Research shows that the effect presidential elections have on investment decisions is based primarily on whether or not an investor’s favorite candidate wins or loses. In a recent Wall Street Journal article on the subject, Mark Hulbert says that this takes precedence over, for example, the projected economic affects related to one candidate over another.
“If their favorite ends up in the Oval Office,” Hulbert writes, “they will tend to be more confident about the market and take on more portfolio risk.” He argues, however, that “going with an unexamined gut instinct can lead people to make bad moves.”
The research comes from studies of political impact on investor behavior from 1991 through 2002 (a period that encompasses three election cycles) based on Gallup trading activity data of more than 60,000 individual investors. Researchers found that both Republican and Democratic voters allowed their political beliefs to influence their investments choices, and the pattern has intensified since 2000.

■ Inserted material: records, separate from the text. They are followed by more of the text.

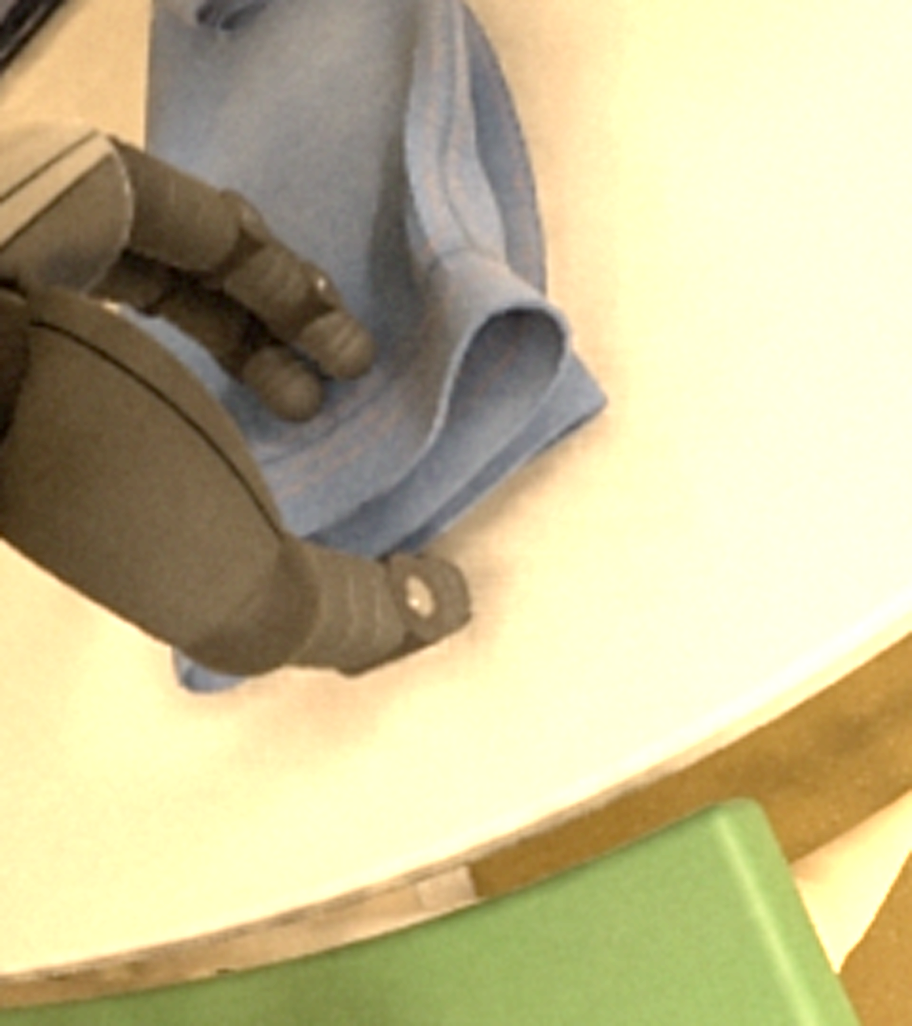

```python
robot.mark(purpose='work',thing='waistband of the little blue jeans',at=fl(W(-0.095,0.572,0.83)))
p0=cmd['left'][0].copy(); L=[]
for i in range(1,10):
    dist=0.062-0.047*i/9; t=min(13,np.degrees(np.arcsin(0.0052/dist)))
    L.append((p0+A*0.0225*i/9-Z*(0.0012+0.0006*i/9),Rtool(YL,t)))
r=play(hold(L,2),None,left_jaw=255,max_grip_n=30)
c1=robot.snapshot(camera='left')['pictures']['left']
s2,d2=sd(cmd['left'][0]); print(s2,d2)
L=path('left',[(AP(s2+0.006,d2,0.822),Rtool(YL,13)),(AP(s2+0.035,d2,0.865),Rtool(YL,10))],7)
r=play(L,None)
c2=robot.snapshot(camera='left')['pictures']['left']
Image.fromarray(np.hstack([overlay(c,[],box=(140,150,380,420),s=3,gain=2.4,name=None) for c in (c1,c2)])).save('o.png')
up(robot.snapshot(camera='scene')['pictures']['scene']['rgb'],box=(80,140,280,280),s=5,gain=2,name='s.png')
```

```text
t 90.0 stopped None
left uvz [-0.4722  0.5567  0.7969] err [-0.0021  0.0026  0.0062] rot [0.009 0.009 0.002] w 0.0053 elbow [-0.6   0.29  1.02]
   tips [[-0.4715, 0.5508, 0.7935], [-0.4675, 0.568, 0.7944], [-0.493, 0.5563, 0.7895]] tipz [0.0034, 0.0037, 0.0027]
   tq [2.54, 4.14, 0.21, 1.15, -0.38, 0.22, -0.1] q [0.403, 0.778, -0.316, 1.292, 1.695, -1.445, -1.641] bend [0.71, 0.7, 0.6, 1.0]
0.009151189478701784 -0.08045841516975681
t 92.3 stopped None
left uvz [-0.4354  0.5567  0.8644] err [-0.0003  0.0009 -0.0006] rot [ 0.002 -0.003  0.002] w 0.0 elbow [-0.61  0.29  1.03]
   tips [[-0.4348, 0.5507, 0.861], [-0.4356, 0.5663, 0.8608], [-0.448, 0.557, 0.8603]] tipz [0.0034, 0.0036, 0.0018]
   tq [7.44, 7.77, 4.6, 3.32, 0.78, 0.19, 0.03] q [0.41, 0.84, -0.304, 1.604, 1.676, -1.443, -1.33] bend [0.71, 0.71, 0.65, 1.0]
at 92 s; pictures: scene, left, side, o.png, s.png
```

The behavior extends to investment professionals as well (based on research using publicly reported campaign contributions). In the months leading up to the 2000 election, for example, Democratic managers invested more heavily in stocks that “supposedly would benefit if Mr. Gore were to win” with a corresponding pattern demonstrated by Republican managers.
The upshot, according to researchers, is that “objectivity is difficult to maintain when we’re gripped by partisan fervor.”
Perhaps these findings only underscore the notion that political opinion is a subset of many emotions affecting investor objectivity. Hulbert says, “We probably shouldn’t have been surprised by these findings given the extensive research in the fields of psychology and other social sciences that document the difficulty of being truly objective in any area of life. Why should investors not face the same difficulties?”